Table of Contents

Traits method list

Vector traits method of official BCL library (官方BCL库的向量特性方法)

Types: Vector, Vector128, Vector256 .

Summary (概要):

  • Support for .NET Standard 2.1 new vector methods (支持 .NET Standard 2.1 新增的向量方法): ConvertToDouble, ConvertToInt32, ConvertToInt64, ConvertToSingle, ConvertToUInt32, ConvertToUInt64, Narrow, Widen .
  • Support for .NET 5.0 new vector methods (支持 .NET 5.0 新增的向量方法): Ceiling, Floor .
  • Support for .NET 6.0 new vector methods (支持 .NET 6.0 新增的向量方法): Sum .
  • Support for .NET 7.0 new vector methods (支持 .NET 7.0 新增的向量方法): ExtractMostSignificantBits, ShiftLeft, ShiftRightArithmetic, ShiftRightLogical, Shuffle .

List (列表):

  • Ceiling: Computes the ceiling of each element in a vector (计算向量中每个元素的向上取整). It is also known as round to positive infinity (它也被称作向正无穷舍入). See more: MidpointRounding.ToPositiveInfinity. Mnemonic: rt[i] := ceiling(value[i]) .
  • ConvertToDouble[/_Range52]: Convert to a vector whose elements are of type Double (转换为元素类型是Double的向量). Mnemonic: rt[i] := (Double)(value[i]) .
  • ConvertToInt32: Convert to a vector whose elements are of type Int32 (转换为元素类型是Int32的向量). Mnemonic: rt[i] := (Int32)(value[i]) .
  • ConvertToInt64[/_Range52/Range52RoundToEven]: Convert to a vector whose elements are of type Int64 (转换为元素类型是Int64的向量). Mnemonic: rt[i] := (Int64)(value[i]) .
  • ConvertToSingle: Convert to a vector whose elements are of type Single (转换为元素类型是Single的向量).
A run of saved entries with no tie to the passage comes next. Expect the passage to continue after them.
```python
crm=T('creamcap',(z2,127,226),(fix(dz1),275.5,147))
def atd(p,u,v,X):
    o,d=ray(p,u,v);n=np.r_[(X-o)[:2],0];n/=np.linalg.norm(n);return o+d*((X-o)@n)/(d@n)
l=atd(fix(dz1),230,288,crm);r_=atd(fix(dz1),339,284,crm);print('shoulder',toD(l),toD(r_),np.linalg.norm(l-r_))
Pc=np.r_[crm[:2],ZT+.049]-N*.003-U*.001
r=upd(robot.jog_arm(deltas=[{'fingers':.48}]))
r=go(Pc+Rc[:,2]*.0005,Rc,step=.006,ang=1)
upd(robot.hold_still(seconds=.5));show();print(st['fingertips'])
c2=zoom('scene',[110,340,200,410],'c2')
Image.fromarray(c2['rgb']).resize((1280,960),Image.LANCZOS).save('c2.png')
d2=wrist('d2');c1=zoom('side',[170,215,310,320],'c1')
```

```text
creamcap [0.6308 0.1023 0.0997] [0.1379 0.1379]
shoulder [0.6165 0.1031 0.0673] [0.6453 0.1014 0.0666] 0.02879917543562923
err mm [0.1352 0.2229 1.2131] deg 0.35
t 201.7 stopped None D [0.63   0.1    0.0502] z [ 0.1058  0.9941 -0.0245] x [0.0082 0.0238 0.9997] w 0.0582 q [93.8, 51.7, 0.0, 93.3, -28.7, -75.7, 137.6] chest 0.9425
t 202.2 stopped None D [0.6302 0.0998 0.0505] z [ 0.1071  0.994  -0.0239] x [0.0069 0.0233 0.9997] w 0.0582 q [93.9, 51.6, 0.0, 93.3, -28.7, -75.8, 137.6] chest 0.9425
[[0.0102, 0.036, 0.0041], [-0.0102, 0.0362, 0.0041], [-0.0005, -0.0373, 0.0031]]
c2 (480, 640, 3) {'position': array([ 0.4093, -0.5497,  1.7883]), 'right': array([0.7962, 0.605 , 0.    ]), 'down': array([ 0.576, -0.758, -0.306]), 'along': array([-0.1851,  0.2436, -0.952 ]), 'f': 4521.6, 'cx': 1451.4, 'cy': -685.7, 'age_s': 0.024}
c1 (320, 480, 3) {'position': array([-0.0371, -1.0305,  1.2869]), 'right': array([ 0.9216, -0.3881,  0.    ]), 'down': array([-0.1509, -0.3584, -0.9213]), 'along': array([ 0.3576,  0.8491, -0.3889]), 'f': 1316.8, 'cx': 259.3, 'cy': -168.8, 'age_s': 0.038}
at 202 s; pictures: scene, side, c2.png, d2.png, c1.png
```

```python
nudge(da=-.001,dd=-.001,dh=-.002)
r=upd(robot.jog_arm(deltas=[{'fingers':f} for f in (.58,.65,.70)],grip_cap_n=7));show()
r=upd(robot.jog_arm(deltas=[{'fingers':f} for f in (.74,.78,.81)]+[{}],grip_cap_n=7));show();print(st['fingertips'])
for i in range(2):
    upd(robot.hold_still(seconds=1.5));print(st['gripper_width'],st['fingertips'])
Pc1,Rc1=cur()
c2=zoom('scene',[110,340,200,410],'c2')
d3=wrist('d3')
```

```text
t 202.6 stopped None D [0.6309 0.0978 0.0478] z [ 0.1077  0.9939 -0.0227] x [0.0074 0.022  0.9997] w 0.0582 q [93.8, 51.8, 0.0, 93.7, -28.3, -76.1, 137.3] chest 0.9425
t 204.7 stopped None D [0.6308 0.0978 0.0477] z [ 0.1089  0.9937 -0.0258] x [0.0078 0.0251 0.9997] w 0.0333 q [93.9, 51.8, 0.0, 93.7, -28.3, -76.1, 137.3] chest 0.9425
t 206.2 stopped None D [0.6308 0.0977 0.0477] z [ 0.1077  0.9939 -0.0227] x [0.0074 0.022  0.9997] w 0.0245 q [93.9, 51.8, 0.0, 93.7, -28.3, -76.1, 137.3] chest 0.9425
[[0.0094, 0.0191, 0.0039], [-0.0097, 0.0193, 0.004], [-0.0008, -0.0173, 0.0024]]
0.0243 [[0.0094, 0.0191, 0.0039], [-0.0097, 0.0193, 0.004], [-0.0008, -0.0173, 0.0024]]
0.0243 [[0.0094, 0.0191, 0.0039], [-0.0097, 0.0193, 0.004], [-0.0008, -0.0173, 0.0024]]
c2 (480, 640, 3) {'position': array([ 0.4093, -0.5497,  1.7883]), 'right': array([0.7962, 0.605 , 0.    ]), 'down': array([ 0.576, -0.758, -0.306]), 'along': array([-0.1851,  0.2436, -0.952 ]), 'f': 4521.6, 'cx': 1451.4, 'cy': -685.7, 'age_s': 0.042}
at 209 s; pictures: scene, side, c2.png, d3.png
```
Mnemonic: rt[i] := (Single)(value[i]) .
  • ConvertToUInt32: Convert to a vector whose elements are of type UInt32 (转换为元素类型是UInt32的向量). Mnemonic: rt[i] := (UInt32)(value[i]) .
  • ConvertToUInt64[/_Range52/Range52RoundToEven]: Convert to a vector whose elements are of type UInt64 (转换为元素类型是UInt64的向量). Mnemonic: rt[i] := (UInt64)(value[i]) .
  • ExtractMostSignificantBits①: Extracts the most significant bit from each element in a vector (从向量的每个元素中提取最高有效位). Mnemonic: rt |= getMostSignificantBit(vector[i]) << i = ( vector[i] >>> (sizeof(T)*8-1) ) << i .
  • Floor: Computes the floor of each element in a vector (计算向量中每个元素的向下取整). It is also known as round to negative infinity (它也被称作向负无穷舍入). See more: MidpointRounding.ToNegativeInfinity. Mnemonic: rt[i] := floor(value[i]) .
  • Narrow: Narrows two Vector instances into one Vector (将两个 Vector 实例缩窄为一个 Vector ). Mnemonic: rt[i] := narrow(element_ref(i, lower, upper)).
  • ShiftLeft[/_Args/_Core/_Const/_ConstCore/_Fast]: Shifts each element of a vector left by the specified amount (将向量的每个元素左移指定量). Mnemonic: rt[i] := value[i] << shiftAmount, shiftAmount &= (T.BitSize-1).
  • ShiftRightArithmetic[/_Args/_Core/_Const/_ConstCore/_Fast]: Shifts (signed) each element of a vector right by the specified amount (将向量的每个有符号元素算术右移指定量). Mnemonic: rt[i] := value[i] >> shiftAmount, shiftAmount &= (T.BitSize-1).
  • ShiftRightLogical[/_Args/_Core/_Const/_ConstCore/_Fast]: Shifts (unsigned) each element of a vector right by the specified amount (将向量的每个无符号元素逻辑右移指定量). Mnemonic: rt[i] := value[i] >>> shiftAmount, shiftAmount &= (T.BitSize-1).
  • Shuffle[/_Args/_Core]①: Shuffle and clear (换位并清零). Creates a new vector by selecting values from an input vector using a set of indices (通过使用一组索引从输入向量中选择值,来创建一个新向量). If the indices value is out of range, the element will be cleared (若索引值超出范围, 元素会被清零). Mnemonic: rt[i] := (0<=indices[i] && indices[i]<Count)?( vector[indices[i]] ):0.
  • Sum: Computes the sum of all elements in a vector (计算向量中所有元素的总和). Mnemonic: rt := value[0] + value[1] + value[2] + ... + value[Count-1] .
  • Widen: Widens a Vector into two Vector instances (将一个 Vector 扩宽为两个 Vector 实例). Mnemonic: element_ref(i, lower, upper) := widen(source[i]).

Remarks:

  • ①: It also works for Vector (它也适用于Vector).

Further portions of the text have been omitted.